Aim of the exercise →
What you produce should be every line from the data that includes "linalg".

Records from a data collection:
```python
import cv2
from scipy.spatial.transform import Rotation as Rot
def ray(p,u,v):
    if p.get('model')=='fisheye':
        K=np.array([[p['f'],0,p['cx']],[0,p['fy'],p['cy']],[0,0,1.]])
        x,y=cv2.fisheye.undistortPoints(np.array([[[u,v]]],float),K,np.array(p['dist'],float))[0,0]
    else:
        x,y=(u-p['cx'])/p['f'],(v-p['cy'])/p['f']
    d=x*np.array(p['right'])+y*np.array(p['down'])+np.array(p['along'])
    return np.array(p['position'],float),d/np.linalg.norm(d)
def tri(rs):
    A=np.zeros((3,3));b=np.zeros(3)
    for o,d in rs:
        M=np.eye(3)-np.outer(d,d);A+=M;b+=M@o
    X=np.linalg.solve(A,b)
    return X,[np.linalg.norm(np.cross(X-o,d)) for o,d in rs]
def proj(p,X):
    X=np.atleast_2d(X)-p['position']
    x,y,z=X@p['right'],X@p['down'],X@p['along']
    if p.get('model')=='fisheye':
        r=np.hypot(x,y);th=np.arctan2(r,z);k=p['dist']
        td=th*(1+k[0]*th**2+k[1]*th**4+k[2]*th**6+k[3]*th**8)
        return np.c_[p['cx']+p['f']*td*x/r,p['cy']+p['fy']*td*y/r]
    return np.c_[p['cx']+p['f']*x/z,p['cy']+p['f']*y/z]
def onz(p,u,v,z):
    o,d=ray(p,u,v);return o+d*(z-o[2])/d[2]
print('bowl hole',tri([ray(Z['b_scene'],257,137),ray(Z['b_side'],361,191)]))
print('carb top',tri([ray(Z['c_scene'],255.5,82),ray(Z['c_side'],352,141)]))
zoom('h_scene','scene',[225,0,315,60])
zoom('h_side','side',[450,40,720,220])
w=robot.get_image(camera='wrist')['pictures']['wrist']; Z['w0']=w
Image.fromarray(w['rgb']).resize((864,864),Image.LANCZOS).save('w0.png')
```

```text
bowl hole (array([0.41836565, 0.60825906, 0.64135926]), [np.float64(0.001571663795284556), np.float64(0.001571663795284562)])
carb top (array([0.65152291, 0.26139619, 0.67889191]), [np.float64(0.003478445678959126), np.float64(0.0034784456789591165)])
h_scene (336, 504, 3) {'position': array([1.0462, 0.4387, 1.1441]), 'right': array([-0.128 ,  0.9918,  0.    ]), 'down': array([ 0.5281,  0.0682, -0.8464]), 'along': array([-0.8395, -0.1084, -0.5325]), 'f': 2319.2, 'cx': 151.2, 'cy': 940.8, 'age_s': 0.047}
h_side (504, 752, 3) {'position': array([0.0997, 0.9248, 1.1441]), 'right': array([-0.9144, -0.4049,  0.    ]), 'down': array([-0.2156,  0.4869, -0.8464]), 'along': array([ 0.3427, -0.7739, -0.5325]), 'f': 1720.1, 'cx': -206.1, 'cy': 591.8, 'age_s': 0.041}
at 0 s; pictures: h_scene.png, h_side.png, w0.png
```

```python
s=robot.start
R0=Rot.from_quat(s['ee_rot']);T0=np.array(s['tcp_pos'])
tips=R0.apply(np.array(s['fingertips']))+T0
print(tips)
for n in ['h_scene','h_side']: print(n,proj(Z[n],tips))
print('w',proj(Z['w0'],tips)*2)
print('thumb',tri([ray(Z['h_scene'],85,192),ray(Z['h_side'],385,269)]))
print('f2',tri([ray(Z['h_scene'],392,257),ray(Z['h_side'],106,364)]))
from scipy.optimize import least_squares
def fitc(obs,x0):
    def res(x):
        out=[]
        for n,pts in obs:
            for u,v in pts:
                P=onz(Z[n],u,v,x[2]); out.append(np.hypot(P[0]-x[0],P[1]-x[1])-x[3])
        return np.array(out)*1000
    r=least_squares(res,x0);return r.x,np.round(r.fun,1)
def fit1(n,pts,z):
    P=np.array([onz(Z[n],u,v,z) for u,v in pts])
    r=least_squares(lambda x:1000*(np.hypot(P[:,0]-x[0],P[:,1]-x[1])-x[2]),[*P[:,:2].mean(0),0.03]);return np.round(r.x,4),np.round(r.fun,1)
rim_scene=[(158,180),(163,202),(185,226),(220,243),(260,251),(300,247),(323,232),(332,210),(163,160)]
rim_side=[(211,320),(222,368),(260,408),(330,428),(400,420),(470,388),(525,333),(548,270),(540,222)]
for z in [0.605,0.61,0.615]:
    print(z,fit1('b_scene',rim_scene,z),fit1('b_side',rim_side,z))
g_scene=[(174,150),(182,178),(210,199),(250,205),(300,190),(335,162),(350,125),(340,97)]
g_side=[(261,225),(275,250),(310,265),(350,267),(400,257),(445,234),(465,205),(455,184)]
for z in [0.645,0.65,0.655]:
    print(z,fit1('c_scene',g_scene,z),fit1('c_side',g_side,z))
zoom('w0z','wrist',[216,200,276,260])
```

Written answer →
    return np.array(p['position'],float),d/np.linalg.norm(d)
    X=np.linalg.solve(A,b)
    return X,[np.linalg.norm(np.cross(X-o,d)) for o,d in rs]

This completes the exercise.